Elle volait. Elle mettait surtout des boîtes dans sa poche.


Ce que l’Une était belle sur le parking dans sa petite tunique courte à carreaux orange, avec ses lunettes de soleil sur le front, les grands yeux ouverts pour guetter la dame qui ne payait l’air de rien qu’un petit paquet de gâteaux déjà ouvert par ses filles à la caisse.


Au volant d’un camion gigantesque, le Bo frôlait l’Une en faisant des codes par la fenêtre avec sa main.


La dame sortait rapidement, faisait monter en titubant les petites filles qui riaient dans sa vieille voiture, et démarrait vite en laissant le Caddie au milieu du parking.


À bouche que veux-tu, l’Une courait rejoindre le Bo dans une impasse de la zone industrielle où le Bo cachait le gros camion.
Et dans la campagne jaune, ils poursuivaient la dame.


Et tenant par la main ses trois petites filles, dans un grand champ en friche, devant sa maison presque écroulée, la dame saoule voyait arriver l’Une et le Bo à bord du camion.

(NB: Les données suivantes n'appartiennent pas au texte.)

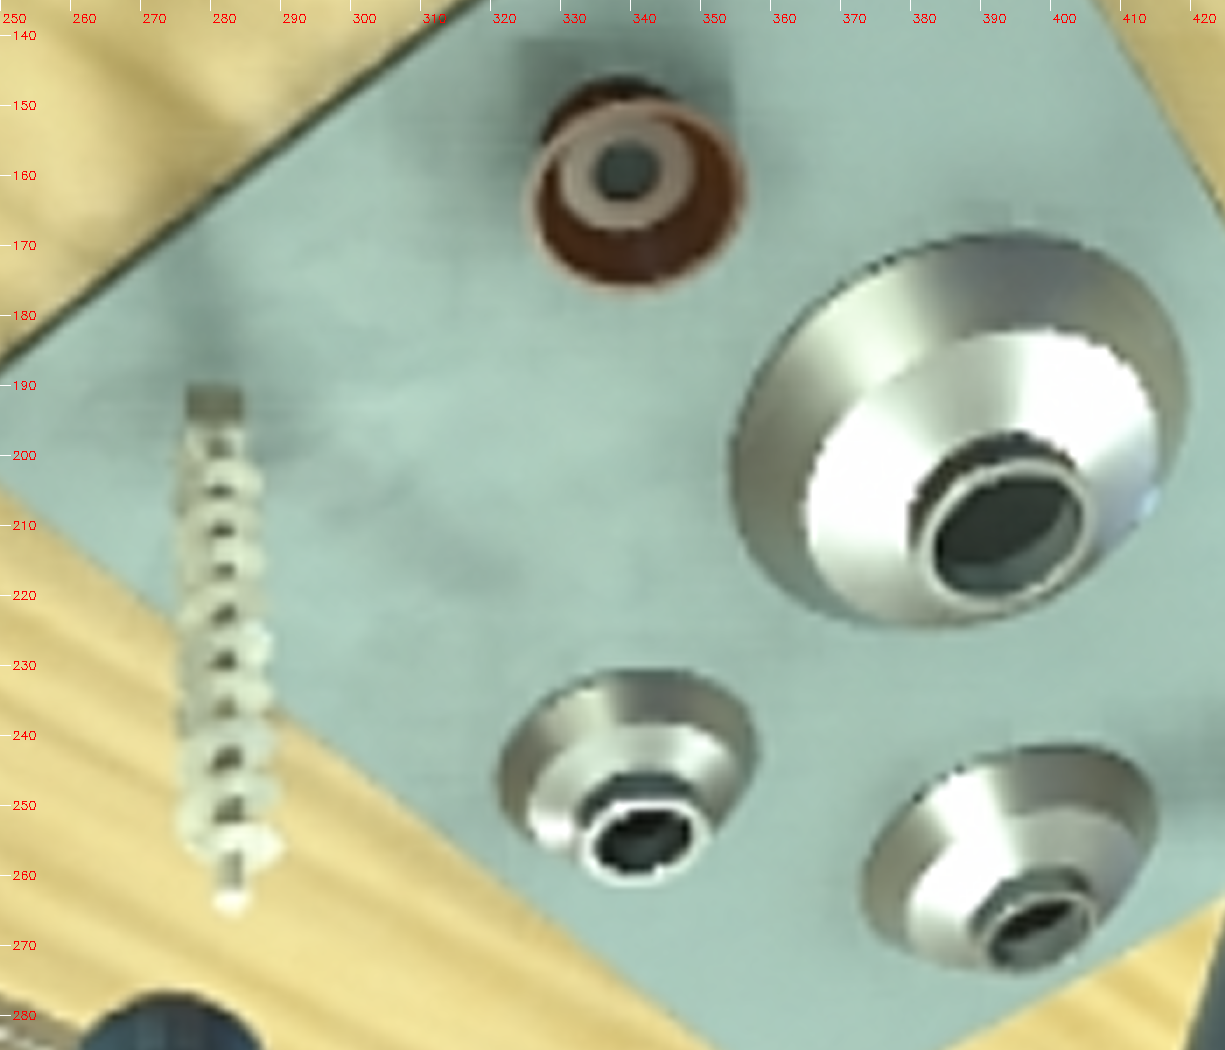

Effrayée, elle regardait l’Une retirer ses chaussures et sauter dans la boue qui giclait sur ses belles jambes nues, elle ouvrait les yeux, à quelques mètres de l’Une, tremblante, ses filles immobiles à la main. L’Une poussait une manette jaune sur le côté du camion et le camion s’ouvrait en deux, pendant que le Bo faisait des signes de la main et des tire-la-langue aux trois petites grâces émerveillées.


Mille sept cent cinquante-huit boîtes de conserve se déversaient dans son champ pour passer l’hiver.


L’Une avait dansé embrasser les filles et serrer la dame qui sentait le calvados, elle avait ramassé une grosse pierre avant de remonter dans l’habitacle se jeter au cou de son Bo, avant sa naissance.


À l’aide d’une lime à ongles, dans le camion, l’Une raclait la boue sur ses pieds magnifiques. Chaque parcelle de peau immaculée, elle la faisait baiser au Bo qui conduisait, tandis que les petites têtes rouges des doigts de pied s’inscrivaient dans le paysage mouvant telles des fleurs à des buissons de secondes.


1, 2, et 3, à l’approche des grandes falaises de Colleville, le Bo, avant sa naissance, coinçait l’accélérateur de l’engin avec la grosse pierre et ils sautaient dans l’herbe d’automne, avant de courir ensemble regarder, plus bas, le duel du camion et de la mer. L’eau était toujours victorieuse.



Mais ce n’est pas parce que le Bo n’est pas né que les temps ne changent pas. Ce n’est pas parce que le bonheur du Bo est infini que de grands malheurs ne le traquent pas. Ce n’est pas parce que le Bo avant sa naissance faisait face au malheur en toutes circonstances qu’il va naître. Ce n’est pas parce que le Bo n’est pas né qu’il ne va pas, à la grande surprise du monde, s’inscrire pour autant dans le temps.